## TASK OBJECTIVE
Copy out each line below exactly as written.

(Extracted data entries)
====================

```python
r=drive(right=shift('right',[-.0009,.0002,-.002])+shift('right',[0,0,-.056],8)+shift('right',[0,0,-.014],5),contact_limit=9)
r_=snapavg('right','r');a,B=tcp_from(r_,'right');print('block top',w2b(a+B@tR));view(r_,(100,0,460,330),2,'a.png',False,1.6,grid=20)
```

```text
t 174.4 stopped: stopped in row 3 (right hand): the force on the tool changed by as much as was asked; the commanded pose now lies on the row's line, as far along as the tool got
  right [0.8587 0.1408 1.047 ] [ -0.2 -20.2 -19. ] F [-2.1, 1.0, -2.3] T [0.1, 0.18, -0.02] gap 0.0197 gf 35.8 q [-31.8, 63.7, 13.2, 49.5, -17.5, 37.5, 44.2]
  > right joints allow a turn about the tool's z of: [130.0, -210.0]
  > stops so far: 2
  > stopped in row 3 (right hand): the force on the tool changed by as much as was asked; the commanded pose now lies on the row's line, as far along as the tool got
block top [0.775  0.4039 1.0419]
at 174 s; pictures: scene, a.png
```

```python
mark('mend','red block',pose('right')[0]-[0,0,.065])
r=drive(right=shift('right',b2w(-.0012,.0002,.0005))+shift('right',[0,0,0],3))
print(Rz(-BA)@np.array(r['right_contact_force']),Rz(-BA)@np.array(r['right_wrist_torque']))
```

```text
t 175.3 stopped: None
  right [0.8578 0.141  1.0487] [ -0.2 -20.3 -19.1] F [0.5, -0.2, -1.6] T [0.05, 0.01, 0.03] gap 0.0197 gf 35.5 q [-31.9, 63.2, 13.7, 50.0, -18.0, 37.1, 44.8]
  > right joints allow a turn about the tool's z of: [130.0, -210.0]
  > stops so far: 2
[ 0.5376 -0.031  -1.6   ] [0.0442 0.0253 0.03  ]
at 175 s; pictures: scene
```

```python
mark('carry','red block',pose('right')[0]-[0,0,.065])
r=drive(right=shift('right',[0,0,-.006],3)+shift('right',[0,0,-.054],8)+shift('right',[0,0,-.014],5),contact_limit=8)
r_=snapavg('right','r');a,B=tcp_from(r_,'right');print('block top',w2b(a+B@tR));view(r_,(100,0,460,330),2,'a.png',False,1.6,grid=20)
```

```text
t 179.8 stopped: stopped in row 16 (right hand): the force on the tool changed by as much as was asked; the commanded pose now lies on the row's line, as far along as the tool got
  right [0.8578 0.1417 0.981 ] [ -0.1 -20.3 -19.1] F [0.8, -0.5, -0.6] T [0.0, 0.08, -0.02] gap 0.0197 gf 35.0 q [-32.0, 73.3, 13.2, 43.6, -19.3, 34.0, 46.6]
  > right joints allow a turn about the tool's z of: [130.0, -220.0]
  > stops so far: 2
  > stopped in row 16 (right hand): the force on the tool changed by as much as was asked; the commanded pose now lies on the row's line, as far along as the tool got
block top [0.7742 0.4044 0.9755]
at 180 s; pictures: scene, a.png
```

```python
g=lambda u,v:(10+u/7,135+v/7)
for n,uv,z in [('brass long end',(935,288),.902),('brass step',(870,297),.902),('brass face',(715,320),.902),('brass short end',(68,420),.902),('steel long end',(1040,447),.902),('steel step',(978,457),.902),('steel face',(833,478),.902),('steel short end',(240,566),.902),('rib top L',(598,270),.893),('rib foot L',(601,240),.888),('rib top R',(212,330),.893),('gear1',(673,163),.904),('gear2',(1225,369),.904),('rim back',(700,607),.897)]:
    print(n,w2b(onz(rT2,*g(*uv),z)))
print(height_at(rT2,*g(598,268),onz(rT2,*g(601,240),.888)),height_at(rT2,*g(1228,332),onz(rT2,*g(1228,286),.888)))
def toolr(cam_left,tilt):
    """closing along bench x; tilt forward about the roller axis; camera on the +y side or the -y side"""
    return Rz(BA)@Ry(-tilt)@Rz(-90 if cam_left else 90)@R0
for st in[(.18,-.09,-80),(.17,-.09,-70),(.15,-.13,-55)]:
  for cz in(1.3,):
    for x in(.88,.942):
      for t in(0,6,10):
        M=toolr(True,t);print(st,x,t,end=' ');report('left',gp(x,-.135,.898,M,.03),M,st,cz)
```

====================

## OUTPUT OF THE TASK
```python
r=drive(right=shift('right',[-.0009,.0002,-.002])+shift('right',[0,0,-.056],8)+shift('right',[0,0,-.014],5),contact_limit=9)
r_=snapavg('right','r');a,B=tcp_from(r_,'right');print('block top',w2b(a+B@tR));view(r_,(100,0,460,330),2,'a.png',False,1.6,grid=20)
```

```text
t 174.4 stopped: stopped in row 3 (right hand): the force on the tool changed by as much as was asked; the commanded pose now lies on the row's line, as far along as the tool got
  right [0.8587 0.1408 1.047 ] [ -0.2 -20.2 -19. ] F [-2.1, 1.0, -2.3] T [0.1, 0.18, -0.02] gap 0.0197 gf 35.8 q [-31.8, 63.7, 13.2, 49.5, -17.5, 37.5, 44.2]
  > right joints allow a turn about the tool's z of: [130.0, -210.0]
  > stops so far: 2
  > stopped in row 3 (right hand): the force on the tool changed by as much as was asked; the commanded pose now lies on the row's line, as far along as the tool got
block top [0.775  0.4039 1.0419]
at 174 s; pictures: scene, a.png
```

```python
mark('mend','red block',pose('right')[0]-[0,0,.065])
r=drive(right=shift('right',b2w(-.0012,.0002,.0005))+shift('right',[0,0,0],3))
print(Rz(-BA)@np.array(r['right_contact_force']),Rz(-BA)@np.array(r['right_wrist_torque']))
```

```text
t 175.3 stopped: None
  right [0.8578 0.141  1.0487] [ -0.2 -20.3 -19.1] F [0.5, -0.2, -1.6] T [0.05, 0.01, 0.03] gap 0.0197 gf 35.5 q [-31.9, 63.2, 13.7, 50.0, -18.0, 37.1, 44.8]
  > right joints allow a turn about the tool's z of: [130.0, -210.0]
  > stops so far: 2
[ 0.5376 -0.031  -1.6   ] [0.0442 0.0253 0.03  ]
at 175 s; pictures: scene
```

```python
mark('carry','red block',pose('right')[0]-[0,0,.065])
r=drive(right=shift('right',[0,0,-.006],3)+shift('right',[0,0,-.054],8)+shift('right',[0,0,-.014],5),contact_limit=8)
r_=snapavg('right','r');a,B=tcp_from(r_,'right');print('block top',w2b(a+B@tR));view(r_,(100,0,460,330),2,'a.png',False,1.6,grid=20)
```

```text
t 179.8 stopped: stopped in row 16 (right hand): the force on the tool changed by as much as was asked; the commanded pose now lies on the row's line, as far along as the tool got
  right [0.8578 0.1417 0.981 ] [ -0.1 -20.3 -19.1] F [0.8, -0.5, -0.6] T [0.0, 0.08, -0.02] gap 0.0197 gf 35.0 q [-32.0, 73.3, 13.2, 43.6, -19.3, 34.0, 46.6]
  > right joints allow a turn about the tool's z of: [130.0, -220.0]
  > stops so far: 2
  > stopped in row 16 (right hand): the force on the tool changed by as much as was asked; the commanded pose now lies on the row's line, as far along as the tool got
block top [0.7742 0.4044 0.9755]
at 180 s; pictures: scene, a.png
```

```python
g=lambda u,v:(10+u/7,135+v/7)
for n,uv,z in [('brass long end',(935,288),.902),('brass step',(870,297),.902),('brass face',(715,320),.902),('brass short end',(68,420),.902),('steel long end',(1040,447),.902),('steel step',(978,457),.902),('steel face',(833,478),.902),('steel short end',(240,566),.902),('rib top L',(598,270),.893),('rib foot L',(601,240),.888),('rib top R',(212,330),.893),('gear1',(673,163),.904),('gear2',(1225,369),.904),('rim back',(700,607),.897)]:
    print(n,w2b(onz(rT2,*g(*uv),z)))
print(height_at(rT2,*g(598,268),onz(rT2,*g(601,240),.888)),height_at(rT2,*g(1228,332),onz(rT2,*g(1228,286),.888)))
def toolr(cam_left,tilt):
    """closing along bench x; tilt forward about the roller axis; camera on the +y side or the -y side"""
    return Rz(BA)@Ry(-tilt)@Rz(-90 if cam_left else 90)@R0
for st in[(.18,-.09,-80),(.17,-.09,-70),(.15,-.13,-55)]:
  for cz in(1.3,):
    for x in(.88,.942):
      for t in(0,6,10):
        M=toolr(True,t);print(st,x,t,end=' ');report('left',gp(x,-.135,.898,M,.03),M,st,cz)
```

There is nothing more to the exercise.